Personal information
- Born: 3 June 1892 Kirumpää, Estonia
- Died: 10 April 1967 (aged 74) Tallinn, then part of Estonian SSR, Soviet Union
- Weight: 100 kg (220 lb)

Sport
- Sport: Weightlifting
- Coached by: Alfred Neuland

Medal record
Representing Estonia
World Championships
| Bronze medal – third place | 1922 Tallinn | +82.5 kg |

= Kaljo Raag =

Estonian weightlifter (1892–1967)

Kaljo-Feliks Raag (3 June 1892 – 10 April 1967) was an Estonian heavyweight weightlifter who won a bronze medal at the 1922 World Championships and placed seventh at the 1924 Summer Olympics. He won the national heavyweight title in 1925 and 1927 and set six national records.

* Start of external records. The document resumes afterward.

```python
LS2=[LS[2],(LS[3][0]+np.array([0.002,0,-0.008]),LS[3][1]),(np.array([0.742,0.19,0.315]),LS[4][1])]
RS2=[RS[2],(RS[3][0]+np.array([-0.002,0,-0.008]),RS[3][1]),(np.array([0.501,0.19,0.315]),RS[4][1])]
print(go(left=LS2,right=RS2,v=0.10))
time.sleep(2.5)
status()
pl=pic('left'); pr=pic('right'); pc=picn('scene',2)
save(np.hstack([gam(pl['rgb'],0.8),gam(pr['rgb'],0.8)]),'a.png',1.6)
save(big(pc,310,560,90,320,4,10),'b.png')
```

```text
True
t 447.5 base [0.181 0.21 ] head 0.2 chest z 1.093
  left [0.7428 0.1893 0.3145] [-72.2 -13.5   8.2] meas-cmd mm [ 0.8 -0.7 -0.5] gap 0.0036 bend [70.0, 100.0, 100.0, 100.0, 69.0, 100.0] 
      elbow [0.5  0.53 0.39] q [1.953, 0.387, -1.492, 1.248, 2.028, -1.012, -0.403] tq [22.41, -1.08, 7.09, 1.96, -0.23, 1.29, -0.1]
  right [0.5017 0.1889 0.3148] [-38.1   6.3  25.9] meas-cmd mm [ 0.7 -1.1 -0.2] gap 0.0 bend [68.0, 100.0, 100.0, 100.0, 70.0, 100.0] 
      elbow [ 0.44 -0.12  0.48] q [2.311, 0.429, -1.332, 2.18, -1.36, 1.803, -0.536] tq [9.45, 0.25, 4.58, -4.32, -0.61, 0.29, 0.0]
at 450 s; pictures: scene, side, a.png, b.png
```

After retiring from competitions, Raag acted as a weightlifting coach, referee and official. Besides wrestling, he was known as a singer and theater actor. He performed as an actor at the Valga theatre from 1919 until 1922 and as a choral singer and soloist at the Estonia Theatre from 1928 until 1933. He appeared in two Estonian silent films: Õnnelik korterikriisi lahendus (1924), directed by Konstantin Märska, and Tšeka komissar Miroštšenko (1925), directed by Paul Sehnert.